The shoulder is labyrinth of tendons, muscles, nerves, and circulatory components. The most infamous injury of the shoulder is injury to the rotator cuff. There are only 4 muscles that attach your shoulder blade (scapula) to the upper part of your arm (the humerus). These 4 rotator cuff muscles are the supraspintaus, the infraspinatus, the teres minor, and the subscapularis. The diagram below shows how these muscles connect these two bones of the shoulder. (anterior=front, posterior=back)
The supraspinatus is the first muscle that fires in order for you to stabilize your arm before arm movement in a normal movement pattern and is commonly not working properly in an injured shoulder. It also controls the movement of lifting your arm out to the side (the first 30 degrees),and aids in stabilizing the shoulder when your arm is lifted above 90 degrees (held directly out to the side). The infraspinatus’s job is external rotation of the shoulder (think of a wind up to throw a baseball). It also stabilizes the back (posterior part) of the shoulder. The teres minor assists the infraspinatus in its actions. The subscapularis, the only muscle on the anterior aspect (front part) of the scapula, internally rotates the arm (think throwing the baseball). To put it simply, the rotator cuff muscles are involved with just about every movement you make with your shoulder.

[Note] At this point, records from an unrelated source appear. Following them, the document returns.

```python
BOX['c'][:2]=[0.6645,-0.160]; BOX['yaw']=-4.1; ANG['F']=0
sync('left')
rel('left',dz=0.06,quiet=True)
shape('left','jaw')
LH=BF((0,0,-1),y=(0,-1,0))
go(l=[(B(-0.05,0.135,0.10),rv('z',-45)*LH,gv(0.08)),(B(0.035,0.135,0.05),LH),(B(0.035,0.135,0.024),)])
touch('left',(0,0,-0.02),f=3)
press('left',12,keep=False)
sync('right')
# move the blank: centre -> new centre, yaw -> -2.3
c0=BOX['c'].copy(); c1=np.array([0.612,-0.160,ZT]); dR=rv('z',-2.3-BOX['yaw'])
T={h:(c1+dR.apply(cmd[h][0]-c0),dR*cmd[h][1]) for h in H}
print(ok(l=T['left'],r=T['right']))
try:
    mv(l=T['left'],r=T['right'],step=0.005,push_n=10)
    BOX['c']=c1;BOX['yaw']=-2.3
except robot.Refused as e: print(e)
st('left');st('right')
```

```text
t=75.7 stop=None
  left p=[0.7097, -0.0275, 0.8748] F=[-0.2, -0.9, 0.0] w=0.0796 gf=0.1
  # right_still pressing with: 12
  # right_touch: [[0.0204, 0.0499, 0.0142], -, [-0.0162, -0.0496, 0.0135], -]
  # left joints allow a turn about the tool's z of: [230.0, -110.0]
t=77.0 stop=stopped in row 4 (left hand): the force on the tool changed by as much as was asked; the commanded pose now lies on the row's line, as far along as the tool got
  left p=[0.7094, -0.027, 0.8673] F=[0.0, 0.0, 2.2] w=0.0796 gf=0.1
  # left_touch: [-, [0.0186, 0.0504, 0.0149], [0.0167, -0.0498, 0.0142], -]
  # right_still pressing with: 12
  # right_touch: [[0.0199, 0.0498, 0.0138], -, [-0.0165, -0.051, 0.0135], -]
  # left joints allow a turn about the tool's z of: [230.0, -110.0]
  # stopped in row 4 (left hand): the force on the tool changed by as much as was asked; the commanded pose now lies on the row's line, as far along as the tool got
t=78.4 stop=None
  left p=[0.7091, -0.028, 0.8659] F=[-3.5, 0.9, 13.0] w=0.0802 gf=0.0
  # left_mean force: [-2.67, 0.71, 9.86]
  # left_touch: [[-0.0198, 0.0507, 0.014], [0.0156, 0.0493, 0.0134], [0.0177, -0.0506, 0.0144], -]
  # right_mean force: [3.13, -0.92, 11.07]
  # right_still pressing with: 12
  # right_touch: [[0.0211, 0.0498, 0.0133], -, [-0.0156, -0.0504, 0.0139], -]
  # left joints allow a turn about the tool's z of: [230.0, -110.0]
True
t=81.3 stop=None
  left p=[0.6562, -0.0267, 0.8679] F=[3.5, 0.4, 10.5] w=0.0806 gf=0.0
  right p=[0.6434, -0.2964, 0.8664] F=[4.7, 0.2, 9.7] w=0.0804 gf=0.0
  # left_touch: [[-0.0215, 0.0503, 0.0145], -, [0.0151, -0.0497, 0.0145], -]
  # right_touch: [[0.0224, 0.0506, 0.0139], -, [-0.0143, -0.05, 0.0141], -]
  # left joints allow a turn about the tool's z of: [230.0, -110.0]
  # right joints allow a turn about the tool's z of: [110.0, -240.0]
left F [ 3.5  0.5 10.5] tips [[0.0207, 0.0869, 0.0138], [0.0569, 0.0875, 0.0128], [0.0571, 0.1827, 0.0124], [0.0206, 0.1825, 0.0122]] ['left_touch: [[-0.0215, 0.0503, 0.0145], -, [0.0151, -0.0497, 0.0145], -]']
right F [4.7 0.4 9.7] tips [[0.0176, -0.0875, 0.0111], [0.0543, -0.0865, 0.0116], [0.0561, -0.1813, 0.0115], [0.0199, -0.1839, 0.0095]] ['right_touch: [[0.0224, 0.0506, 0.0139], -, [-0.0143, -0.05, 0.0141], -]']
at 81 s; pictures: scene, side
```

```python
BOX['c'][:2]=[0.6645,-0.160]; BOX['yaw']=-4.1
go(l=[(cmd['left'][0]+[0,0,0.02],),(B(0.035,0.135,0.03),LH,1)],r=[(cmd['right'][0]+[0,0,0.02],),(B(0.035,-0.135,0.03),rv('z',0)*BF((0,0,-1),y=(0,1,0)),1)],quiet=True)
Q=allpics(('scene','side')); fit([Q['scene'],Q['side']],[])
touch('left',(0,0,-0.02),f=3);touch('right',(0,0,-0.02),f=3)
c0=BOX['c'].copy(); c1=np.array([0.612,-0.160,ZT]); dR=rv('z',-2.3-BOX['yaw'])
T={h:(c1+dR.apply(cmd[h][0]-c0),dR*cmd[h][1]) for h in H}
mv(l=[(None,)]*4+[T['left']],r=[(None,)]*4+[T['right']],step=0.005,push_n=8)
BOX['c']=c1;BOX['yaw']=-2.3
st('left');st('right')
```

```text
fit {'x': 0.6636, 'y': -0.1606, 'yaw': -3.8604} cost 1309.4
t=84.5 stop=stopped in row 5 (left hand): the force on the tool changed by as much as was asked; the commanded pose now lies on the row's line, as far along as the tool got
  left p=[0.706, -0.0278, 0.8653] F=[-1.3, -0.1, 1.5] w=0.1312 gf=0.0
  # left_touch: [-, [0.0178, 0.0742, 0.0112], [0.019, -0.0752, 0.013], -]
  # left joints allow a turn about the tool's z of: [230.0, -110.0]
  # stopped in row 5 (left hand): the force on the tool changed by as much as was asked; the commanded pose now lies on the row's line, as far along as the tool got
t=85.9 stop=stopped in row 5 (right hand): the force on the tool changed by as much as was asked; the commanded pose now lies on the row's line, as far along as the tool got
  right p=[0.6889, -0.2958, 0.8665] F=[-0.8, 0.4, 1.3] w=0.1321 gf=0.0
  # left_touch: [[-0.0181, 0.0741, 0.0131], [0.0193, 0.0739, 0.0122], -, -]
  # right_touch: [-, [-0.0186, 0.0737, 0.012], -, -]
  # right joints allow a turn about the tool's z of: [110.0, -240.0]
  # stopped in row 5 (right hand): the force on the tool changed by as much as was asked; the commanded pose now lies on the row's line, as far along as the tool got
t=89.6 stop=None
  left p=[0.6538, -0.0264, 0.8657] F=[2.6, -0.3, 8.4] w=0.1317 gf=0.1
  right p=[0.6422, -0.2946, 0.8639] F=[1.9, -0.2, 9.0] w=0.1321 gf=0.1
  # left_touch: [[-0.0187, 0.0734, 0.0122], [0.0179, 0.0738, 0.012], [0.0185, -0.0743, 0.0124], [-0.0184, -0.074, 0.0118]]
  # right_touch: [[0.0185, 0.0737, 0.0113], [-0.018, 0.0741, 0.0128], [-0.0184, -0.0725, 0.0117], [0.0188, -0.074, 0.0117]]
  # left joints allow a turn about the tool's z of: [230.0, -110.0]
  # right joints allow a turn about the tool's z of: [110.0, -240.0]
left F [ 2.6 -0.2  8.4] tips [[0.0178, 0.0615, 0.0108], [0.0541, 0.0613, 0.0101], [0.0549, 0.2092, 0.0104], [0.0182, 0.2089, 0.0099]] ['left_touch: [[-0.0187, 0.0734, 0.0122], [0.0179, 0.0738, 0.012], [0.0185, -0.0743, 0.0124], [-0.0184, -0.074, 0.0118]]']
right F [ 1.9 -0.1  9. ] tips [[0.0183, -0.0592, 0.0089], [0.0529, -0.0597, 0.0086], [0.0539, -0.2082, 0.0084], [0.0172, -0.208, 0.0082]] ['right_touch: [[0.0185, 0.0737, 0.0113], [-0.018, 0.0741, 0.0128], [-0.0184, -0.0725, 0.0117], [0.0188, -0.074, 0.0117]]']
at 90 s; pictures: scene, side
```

Tendonitis of the rotator cuff means there is an inflammation in the shoulder where the muscle attaches to the bone (called a tendon). It is commonly caused by overuse, repetitive motions, or trauma. Basically, the tendons of the rotator cuff become irritated which can cause pain and/or weakness of the shoulder. Rotator cuff tears are a more serious condition. Partial-thickness tears of the rotator cuff muscles are graded on the severity of the tear (grade I through grade III). A full thickness tear is just as it sounds – the muscle is completely torn and detached.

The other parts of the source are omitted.